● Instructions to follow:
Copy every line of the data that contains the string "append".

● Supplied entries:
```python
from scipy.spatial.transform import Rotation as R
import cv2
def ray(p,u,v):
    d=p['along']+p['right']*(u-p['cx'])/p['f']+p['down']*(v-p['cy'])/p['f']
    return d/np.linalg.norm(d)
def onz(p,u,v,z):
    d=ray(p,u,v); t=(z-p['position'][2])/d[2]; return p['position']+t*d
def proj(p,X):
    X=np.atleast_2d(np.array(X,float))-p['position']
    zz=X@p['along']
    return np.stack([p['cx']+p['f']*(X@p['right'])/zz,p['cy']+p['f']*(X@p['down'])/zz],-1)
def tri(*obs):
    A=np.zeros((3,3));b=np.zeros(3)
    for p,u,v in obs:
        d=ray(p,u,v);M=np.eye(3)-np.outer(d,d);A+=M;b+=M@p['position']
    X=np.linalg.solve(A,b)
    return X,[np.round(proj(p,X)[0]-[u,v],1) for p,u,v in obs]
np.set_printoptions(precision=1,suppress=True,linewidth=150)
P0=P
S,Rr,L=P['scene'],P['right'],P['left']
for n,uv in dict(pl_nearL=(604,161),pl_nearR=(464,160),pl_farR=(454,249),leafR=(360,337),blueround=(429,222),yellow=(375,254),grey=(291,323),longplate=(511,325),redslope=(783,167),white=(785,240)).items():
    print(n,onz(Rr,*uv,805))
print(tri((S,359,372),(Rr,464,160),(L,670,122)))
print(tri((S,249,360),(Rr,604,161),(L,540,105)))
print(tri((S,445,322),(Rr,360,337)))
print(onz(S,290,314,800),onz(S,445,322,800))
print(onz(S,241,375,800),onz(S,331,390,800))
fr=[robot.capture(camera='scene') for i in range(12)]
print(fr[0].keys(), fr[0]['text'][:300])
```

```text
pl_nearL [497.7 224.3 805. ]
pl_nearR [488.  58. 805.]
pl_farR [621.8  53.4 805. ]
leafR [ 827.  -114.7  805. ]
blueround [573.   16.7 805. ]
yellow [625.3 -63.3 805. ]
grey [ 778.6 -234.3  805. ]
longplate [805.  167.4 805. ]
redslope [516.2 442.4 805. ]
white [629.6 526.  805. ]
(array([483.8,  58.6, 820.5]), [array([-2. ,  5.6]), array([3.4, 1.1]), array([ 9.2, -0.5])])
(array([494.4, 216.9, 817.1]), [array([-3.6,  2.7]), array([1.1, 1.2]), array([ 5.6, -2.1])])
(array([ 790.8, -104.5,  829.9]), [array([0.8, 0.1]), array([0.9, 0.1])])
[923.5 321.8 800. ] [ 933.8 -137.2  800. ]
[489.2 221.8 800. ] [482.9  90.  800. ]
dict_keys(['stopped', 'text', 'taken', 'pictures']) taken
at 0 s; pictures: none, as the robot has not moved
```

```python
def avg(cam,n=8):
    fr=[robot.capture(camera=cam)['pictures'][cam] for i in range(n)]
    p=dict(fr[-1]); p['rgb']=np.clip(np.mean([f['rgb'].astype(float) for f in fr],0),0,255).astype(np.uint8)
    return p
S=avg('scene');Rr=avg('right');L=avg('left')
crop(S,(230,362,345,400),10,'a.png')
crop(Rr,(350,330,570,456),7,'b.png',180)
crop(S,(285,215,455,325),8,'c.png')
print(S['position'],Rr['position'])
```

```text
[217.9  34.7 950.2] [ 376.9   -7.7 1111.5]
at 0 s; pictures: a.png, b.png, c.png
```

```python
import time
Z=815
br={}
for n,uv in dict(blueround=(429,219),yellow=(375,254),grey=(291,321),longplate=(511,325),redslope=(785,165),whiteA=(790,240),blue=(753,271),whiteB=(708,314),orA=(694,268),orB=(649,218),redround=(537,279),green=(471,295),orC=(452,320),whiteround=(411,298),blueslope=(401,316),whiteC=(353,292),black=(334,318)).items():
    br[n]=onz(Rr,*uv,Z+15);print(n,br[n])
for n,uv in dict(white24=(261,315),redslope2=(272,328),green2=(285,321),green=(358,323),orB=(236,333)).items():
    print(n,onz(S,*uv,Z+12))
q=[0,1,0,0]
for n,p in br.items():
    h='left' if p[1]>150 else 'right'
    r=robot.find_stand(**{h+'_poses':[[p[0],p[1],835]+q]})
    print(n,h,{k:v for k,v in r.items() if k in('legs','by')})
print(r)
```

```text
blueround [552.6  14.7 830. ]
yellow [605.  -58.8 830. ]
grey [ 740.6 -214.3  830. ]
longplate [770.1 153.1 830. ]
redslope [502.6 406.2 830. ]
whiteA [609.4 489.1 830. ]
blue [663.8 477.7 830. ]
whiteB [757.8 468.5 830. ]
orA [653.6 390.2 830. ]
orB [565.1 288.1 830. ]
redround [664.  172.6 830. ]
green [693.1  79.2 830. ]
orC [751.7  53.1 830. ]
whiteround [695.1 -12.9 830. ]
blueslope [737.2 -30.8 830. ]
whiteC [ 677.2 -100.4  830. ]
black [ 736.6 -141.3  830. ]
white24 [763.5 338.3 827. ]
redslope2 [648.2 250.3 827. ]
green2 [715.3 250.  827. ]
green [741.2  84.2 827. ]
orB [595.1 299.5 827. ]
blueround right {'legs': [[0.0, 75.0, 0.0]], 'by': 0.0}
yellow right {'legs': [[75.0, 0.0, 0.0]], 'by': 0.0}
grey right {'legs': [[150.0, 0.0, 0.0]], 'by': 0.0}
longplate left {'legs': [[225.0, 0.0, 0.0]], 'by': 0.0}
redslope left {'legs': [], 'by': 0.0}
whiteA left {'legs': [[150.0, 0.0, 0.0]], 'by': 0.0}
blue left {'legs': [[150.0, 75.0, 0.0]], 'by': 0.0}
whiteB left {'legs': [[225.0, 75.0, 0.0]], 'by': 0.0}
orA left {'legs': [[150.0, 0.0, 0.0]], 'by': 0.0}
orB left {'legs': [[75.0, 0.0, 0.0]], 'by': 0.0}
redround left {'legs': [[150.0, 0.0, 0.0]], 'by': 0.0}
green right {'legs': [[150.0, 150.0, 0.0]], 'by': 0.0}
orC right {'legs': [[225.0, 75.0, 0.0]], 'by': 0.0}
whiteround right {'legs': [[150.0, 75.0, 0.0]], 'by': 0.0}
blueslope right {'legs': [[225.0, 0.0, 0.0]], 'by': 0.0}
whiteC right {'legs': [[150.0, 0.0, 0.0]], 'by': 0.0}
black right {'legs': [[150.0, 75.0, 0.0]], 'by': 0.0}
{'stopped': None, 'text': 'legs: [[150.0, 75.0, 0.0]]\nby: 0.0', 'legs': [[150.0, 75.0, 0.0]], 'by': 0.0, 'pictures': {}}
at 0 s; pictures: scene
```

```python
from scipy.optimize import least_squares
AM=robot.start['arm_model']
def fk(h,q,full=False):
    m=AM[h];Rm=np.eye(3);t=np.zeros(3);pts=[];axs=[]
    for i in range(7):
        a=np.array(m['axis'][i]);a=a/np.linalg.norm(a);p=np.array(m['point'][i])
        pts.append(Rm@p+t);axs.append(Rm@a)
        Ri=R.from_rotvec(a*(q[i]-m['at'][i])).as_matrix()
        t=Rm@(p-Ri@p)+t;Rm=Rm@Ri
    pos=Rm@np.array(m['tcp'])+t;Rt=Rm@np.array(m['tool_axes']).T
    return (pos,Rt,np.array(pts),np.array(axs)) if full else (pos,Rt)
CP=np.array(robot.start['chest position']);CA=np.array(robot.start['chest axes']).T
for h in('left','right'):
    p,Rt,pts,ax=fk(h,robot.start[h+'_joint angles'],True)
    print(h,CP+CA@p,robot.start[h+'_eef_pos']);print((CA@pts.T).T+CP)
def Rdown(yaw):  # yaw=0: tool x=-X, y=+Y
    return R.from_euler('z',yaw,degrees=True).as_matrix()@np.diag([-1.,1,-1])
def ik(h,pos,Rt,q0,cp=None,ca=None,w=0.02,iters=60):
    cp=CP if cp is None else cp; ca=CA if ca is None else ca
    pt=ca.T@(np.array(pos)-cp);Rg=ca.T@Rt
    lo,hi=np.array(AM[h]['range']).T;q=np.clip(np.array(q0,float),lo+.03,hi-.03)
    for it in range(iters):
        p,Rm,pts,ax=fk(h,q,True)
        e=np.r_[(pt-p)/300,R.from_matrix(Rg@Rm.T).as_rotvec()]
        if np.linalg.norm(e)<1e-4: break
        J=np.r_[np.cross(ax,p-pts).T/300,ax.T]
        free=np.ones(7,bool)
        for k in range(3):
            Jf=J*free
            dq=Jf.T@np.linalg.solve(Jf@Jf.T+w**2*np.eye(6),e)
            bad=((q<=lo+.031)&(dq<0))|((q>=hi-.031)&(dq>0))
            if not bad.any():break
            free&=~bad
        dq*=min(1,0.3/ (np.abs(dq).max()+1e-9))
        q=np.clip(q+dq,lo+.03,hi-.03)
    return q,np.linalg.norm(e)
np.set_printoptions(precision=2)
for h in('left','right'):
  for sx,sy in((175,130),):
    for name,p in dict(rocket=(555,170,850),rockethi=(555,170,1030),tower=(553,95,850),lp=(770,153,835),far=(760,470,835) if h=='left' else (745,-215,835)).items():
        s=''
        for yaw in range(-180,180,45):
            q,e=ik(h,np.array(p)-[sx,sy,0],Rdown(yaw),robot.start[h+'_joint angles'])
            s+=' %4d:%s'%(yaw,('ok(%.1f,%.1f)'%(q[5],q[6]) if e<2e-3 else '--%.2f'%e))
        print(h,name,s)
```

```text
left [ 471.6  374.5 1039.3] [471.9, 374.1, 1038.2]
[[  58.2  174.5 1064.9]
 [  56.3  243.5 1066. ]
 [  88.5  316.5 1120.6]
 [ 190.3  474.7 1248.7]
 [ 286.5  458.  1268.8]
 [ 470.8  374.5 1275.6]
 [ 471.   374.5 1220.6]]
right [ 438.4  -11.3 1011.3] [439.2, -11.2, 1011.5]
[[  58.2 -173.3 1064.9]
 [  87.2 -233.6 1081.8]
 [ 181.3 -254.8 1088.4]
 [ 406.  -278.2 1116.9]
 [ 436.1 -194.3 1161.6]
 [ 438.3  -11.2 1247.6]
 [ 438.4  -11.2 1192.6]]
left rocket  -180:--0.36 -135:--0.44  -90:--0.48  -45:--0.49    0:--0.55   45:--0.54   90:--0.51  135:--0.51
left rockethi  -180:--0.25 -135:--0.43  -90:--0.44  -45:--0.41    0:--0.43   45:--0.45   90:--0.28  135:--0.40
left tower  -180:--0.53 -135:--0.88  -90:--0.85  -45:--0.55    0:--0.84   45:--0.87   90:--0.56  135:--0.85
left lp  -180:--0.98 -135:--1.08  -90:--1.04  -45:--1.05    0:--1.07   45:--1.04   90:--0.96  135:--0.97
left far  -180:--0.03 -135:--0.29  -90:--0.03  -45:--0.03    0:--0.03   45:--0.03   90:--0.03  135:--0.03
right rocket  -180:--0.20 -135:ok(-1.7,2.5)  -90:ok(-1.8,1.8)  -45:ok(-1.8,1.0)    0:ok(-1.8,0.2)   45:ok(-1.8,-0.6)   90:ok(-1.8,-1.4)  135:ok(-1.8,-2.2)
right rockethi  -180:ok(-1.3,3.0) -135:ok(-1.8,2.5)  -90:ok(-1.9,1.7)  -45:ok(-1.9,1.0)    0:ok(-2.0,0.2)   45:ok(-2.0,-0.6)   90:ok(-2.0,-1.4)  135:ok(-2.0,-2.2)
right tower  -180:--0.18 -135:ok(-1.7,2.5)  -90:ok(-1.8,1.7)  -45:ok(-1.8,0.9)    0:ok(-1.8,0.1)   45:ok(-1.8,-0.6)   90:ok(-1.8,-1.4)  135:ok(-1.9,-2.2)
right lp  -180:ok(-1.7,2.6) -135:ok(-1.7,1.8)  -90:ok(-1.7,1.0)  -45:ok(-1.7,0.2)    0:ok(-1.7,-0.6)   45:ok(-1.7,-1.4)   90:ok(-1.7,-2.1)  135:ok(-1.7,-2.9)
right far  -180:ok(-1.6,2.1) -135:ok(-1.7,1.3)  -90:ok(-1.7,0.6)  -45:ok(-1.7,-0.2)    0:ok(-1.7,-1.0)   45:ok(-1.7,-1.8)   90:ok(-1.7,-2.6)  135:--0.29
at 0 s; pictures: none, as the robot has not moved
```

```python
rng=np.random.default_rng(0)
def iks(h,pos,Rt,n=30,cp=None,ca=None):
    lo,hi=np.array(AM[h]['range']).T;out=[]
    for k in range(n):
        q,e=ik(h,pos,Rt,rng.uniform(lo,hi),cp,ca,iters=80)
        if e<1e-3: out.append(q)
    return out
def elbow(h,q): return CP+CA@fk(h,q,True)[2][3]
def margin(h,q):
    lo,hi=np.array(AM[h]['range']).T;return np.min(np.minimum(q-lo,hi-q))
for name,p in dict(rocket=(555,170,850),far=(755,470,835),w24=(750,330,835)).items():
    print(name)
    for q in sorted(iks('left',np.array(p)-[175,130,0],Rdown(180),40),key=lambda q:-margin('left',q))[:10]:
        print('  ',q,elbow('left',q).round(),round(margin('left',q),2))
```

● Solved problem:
        pts.append(Rm@p+t);axs.append(Rm@a)
        if e<1e-3: out.append(q)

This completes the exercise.